Souvenir Series · Who Buys What in Japan

What Chinese Travelers Buy in Japan —
Skincare, the Twelve Magic Medicines & Premium Everything

Cosmetics · Drugstore Legends · Rice Cookers · Hokkaido Sweets


From “Bakugai” to Considered Shopping

A decade ago Japanese media coined bakugai — “explosive buying” — for the tour groups clearing electronics shelves. That era matured: today’s Chinese travelers shop with research-grade precision, guided by Xiaohongshu reviews, and the haul has shifted from rice cookers-by-the-pallet to quality-of-life goods where Japanese standards command trust: skincare, medicine, food safety, craftsmanship.


1. Skincare & Cosmetics

The anchor category. SK-II, Shiseido’s premium lines, CPB, sunscreen (Anessa by the box), and drugstore heroes like Hada Labo lotions — bought at Matsumoto Kiyoshi and Don Quijote’s tax-free counters where a passport turns 10% into instant discount. Department-store beauty floors (Isetan, Takashimaya) handle the luxury tier with Mandarin-speaking staff.

2. The Legendary Drugstore Dozen

A famous viral list of “twelve magic medicines” — Ryukakusan throat powder, EVE painkillers, Salonpas patches, Muhi bug-bite balm, Ohta’s Isan stomach powder, cooling gel sheets — still drives drugstore baskets. They work, they’re inexpensive, and they’ve become the default gift for parents and colleagues. Our drugstore souvenir guide covers the full shelf.

3. Rice Cookers, Thermoses & the Zojirushi Complex

Still real: high-end Zojirushi and Tiger rice cookers (buy the export voltage!), vacuum bottles, and Panasonic beauty devices from the big electronics floors of Bic Camera and Yodobashi — all tax-free with passport.

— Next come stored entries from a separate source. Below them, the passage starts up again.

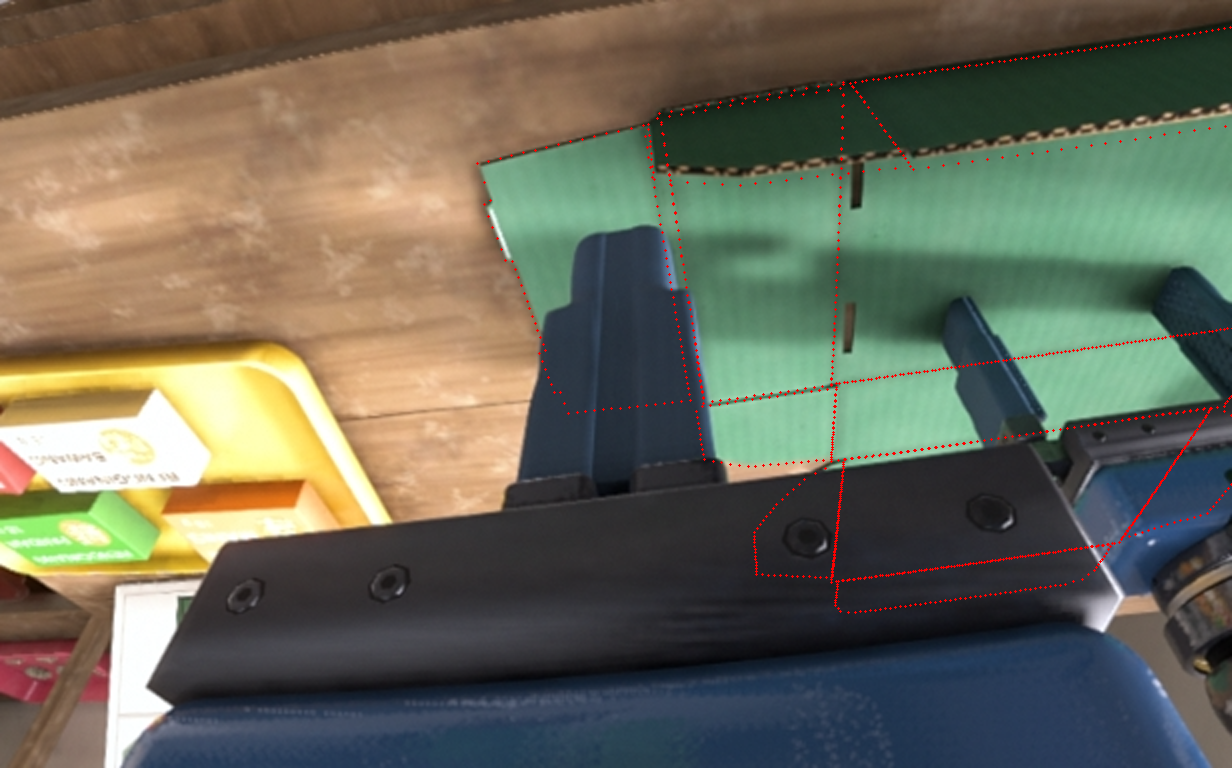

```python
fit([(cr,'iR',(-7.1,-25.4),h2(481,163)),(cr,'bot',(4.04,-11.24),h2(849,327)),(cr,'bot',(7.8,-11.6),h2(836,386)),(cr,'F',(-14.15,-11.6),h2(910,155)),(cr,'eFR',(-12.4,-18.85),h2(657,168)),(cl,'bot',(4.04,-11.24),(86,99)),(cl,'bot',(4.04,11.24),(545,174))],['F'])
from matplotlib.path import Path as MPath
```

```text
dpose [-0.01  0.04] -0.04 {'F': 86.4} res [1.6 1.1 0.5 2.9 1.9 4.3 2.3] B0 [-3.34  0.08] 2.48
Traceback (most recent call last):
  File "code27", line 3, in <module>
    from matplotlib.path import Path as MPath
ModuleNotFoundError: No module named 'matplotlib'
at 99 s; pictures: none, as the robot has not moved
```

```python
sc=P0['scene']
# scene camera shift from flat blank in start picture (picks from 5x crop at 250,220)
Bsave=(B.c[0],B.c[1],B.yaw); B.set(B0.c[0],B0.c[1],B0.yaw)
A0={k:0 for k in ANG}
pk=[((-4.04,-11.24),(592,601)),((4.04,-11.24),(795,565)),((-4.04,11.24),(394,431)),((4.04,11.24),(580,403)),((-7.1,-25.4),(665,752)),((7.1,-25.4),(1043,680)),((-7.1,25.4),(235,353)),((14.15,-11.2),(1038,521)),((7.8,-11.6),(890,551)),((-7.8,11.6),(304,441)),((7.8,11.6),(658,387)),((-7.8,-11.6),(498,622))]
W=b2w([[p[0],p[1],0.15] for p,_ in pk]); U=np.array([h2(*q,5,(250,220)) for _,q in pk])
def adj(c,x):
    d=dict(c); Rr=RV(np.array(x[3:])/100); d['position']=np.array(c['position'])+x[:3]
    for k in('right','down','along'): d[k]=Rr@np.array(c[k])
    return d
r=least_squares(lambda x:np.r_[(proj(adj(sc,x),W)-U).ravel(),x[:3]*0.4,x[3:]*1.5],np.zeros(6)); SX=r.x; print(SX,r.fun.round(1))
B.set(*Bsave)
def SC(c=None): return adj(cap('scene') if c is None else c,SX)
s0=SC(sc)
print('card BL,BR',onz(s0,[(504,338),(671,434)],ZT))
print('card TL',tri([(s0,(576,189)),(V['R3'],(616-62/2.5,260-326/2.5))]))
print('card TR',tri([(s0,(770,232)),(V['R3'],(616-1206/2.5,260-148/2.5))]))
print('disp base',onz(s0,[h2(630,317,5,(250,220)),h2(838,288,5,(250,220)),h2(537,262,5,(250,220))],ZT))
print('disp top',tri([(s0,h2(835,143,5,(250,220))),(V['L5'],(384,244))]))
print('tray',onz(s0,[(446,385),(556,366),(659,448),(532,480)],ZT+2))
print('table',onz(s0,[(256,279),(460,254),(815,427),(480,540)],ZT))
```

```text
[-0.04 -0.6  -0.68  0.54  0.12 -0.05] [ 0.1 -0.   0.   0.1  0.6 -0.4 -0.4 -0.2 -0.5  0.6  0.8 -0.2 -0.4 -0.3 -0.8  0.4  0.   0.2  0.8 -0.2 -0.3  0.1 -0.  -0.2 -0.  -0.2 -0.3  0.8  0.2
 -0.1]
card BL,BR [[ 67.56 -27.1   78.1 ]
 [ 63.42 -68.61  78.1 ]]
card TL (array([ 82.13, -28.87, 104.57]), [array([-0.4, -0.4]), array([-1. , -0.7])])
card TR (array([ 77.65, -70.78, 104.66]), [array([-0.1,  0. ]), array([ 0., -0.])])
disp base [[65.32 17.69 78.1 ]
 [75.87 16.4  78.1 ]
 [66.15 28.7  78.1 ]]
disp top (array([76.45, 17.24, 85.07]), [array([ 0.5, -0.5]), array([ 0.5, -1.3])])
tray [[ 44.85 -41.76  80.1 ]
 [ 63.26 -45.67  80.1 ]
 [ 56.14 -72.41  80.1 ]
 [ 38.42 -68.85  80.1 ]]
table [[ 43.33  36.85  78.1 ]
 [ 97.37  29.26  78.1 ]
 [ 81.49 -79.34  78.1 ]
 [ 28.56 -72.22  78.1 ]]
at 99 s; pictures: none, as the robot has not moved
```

4. Hokkaido’s Sweet Aristocracy

Shiroi Koibito, Royce chocolate potato chips, Marusei butter sandwiches, Tokyo Banana for the Tokyo-route travelers — boxed, beautiful, and engineered for gifting. The Hokkaido sweets guide ranks them honestly.

5. Baby & Health Goods

Diapers (Merries’ reputation endures), children’s supplements, dental care — categories where “made in Japan” reads as a safety certificate.


Where Chinese Travelers Should Shop

Tax-free efficiency rules: consolidate at Don Quijote and the big drugstores to clear the ¥5,000 thresholds; electronics at Bic/Yodobashi; luxury beauty at department stores (bring your passport everywhere — see our tax-free guide). Airport duty-free works for cosmetics top-ups but stocks a fraction of the drugstore range.